Part of the reason I watch so many movies that one might consider 'bad', and that I myself realize I may not enjoy, is because every once in awhile you come across something unexpected. That was certainly the case with one of Saturday's films.
Lovely Molly has been the victim of an unfortunate marketing campaign, which tries to sell it as a demonic possession film. Just take a look at the DVD cover above; those various runic symbols appear nowhere in the film. The trailer also uses some misleading editing to try and sell the demonic angle, which seems to have resulted in more than a few dissatisfied customers(judging from the people who rent from the video store I work at). In reality, the film owes more the Roman Polanski's Repulsion than The Exorcist or any of it's many acolytes. Lovely Molly is a surprisingly mature and unblinking look at the slow descent into madness and depression as Molly, a child-abuse survivor and recovering heroin addict, moves with her new husband into her childhood home. With her husband away for long stretches of time as a truck driver, she sleepwalks through a janitorial position at the mall and spends her nights terrorized by horrific memories and mysterious, possibly supernatural events at home.
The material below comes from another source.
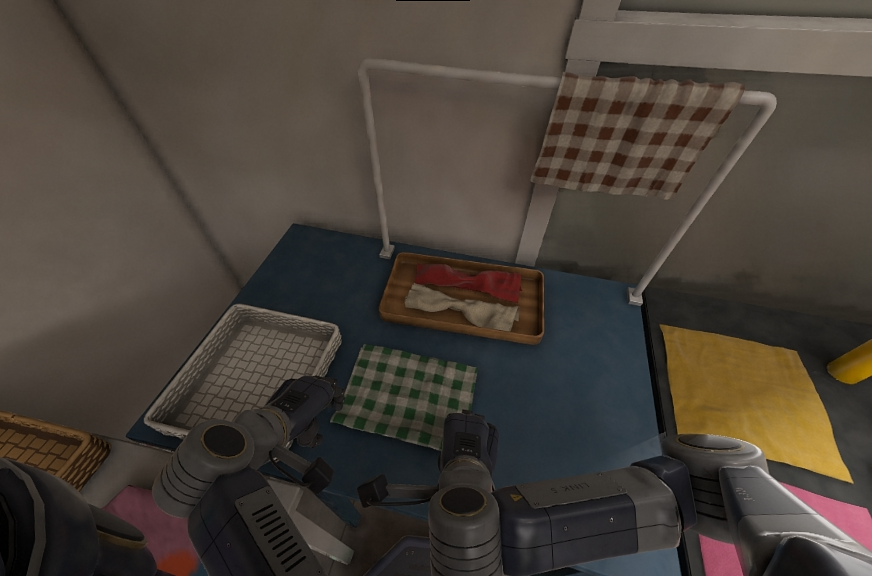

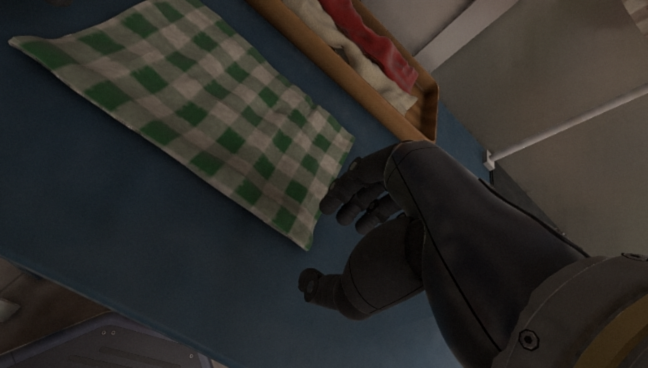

Lovely Molly isn't perfect, but it's grounded by a bravura performance from Gretchen Lodge as Molly, who plays everything with a complete lack of vanity and twitchy despair. The fourth feature from Eduardo Sanchez, one of the two guys behind The Blair Witch Project, Lovely Molly incorporates some of the handheld camera documentary style he utilized in that film, but here it's used only sporadically, as Molly attempts to document her torment and prove it isn't all in her mind. Lovely Molly incorporates this to pretty great effect, and overall it feels like a more assured and measured film than the scattershot intensity of Blair Witch, and it's leagues beyond the bizarre and underwhelming Altered(Sanchez's first post-BWP film).
Later that night, I checked out Kaidan, from Hideo Nakata, director of Ringu 1&2, and Dark Water. An explicit response and rebuke to the modern trends of J-Horror that Nakata helped popularize, Kaidan is a throwback to the traditional Japanese ghost stories of yesteryear. In what could be seen as a nod to Kwaidan, Kaidan opens with a fantastically fake prologue, complete with on-screen narrator and intentionally, noticeably artificial sets(cardboard trees, fake snow). The opening is wonderful, showing how a samurai refused to pay back a debt, and killed the man he owed money to. As he dies, the man curses him, which results in the samurai's death. Years later, the man's son, Shinkichi, meets the samurai's daughter, Oshiga, and a romance develops. The film quickly falls into a rut as it transitions into a more realistic style, and the romance never becomes very interesting. After an argument leaves the wife with a cut above her eye, she falls ill and eventually dies, but not before cursing her husband in turn, promising that if he ever falls in love with another woman she will kill her.
Kaidan picks up in the last act, as Shinkichi finds himself in a new town, boxed in by the consequences of his wife's curse and believed by the entire town to be a murderer and thief. Unfortunately the film is only fitfully engaging until the final act, and is not a very convincingly told story. Some great moments are scattered throughout, and the film has a pleasing visual style when it comes to the various outdoor night scenes, but the staging is otherwise pretty generic.